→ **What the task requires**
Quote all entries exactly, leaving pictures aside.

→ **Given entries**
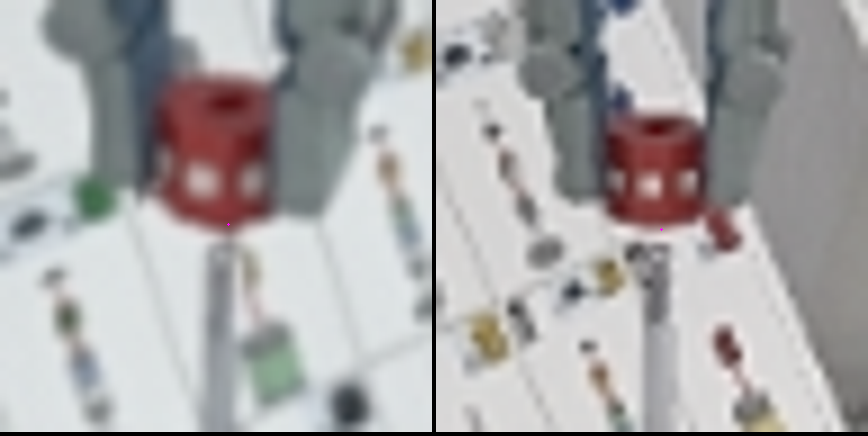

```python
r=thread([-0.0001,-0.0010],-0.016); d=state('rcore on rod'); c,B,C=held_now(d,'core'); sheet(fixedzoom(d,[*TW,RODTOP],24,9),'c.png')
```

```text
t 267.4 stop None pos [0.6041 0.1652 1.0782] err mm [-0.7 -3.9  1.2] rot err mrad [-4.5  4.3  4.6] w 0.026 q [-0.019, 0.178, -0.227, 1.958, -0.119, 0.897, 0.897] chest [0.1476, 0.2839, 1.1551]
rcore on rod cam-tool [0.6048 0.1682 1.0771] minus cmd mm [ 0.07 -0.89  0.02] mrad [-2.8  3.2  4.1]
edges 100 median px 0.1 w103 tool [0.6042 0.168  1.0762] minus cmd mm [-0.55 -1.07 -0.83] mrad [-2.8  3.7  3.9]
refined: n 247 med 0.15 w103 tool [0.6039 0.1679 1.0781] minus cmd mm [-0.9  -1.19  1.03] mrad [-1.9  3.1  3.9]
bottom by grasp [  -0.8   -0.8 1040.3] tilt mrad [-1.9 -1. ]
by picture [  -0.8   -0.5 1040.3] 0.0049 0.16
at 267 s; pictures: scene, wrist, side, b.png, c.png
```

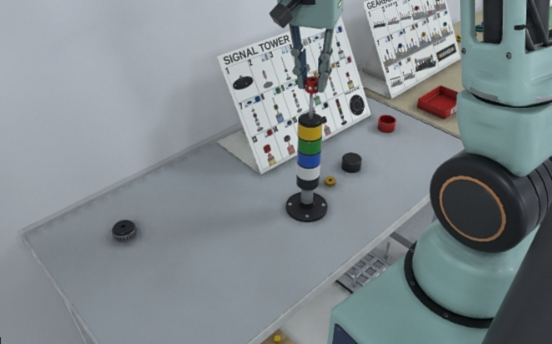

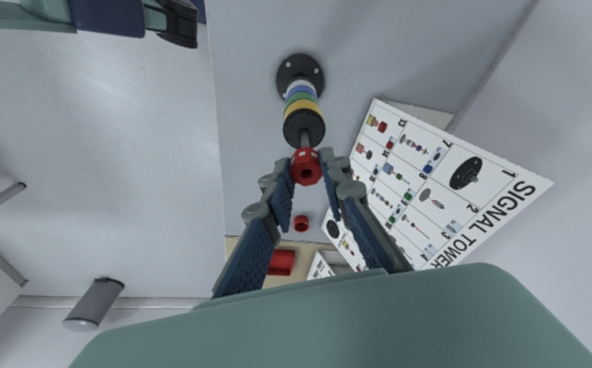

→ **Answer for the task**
```python
r=thread([-0.0001,-0.0010],-0.016); d=state('rcore on rod'); c,B,C=held_now(d,'core'); sheet(fixedzoom(d,[*TW,RODTOP],24,9),'c.png')
```

```text
t 267.4 stop None pos [0.6041 0.1652 1.0782] err mm [-0.7 -3.9  1.2] rot err mrad [-4.5  4.3  4.6] w 0.026 q [-0.019, 0.178, -0.227, 1.958, -0.119, 0.897, 0.897] chest [0.1476, 0.2839, 1.1551]
rcore on rod cam-tool [0.6048 0.1682 1.0771] minus cmd mm [ 0.07 -0.89  0.02] mrad [-2.8  3.2  4.1]
edges 100 median px 0.1 w103 tool [0.6042 0.168  1.0762] minus cmd mm [-0.55 -1.07 -0.83] mrad [-2.8  3.7  3.9]
refined: n 247 med 0.15 w103 tool [0.6039 0.1679 1.0781] minus cmd mm [-0.9  -1.19  1.03] mrad [-1.9  3.1  3.9]
bottom by grasp [  -0.8   -0.8 1040.3] tilt mrad [-1.9 -1. ]
by picture [  -0.8   -0.5 1040.3] 0.0049 0.16
at 267 s; pictures: scene, wrist, side, b.png, c.png
```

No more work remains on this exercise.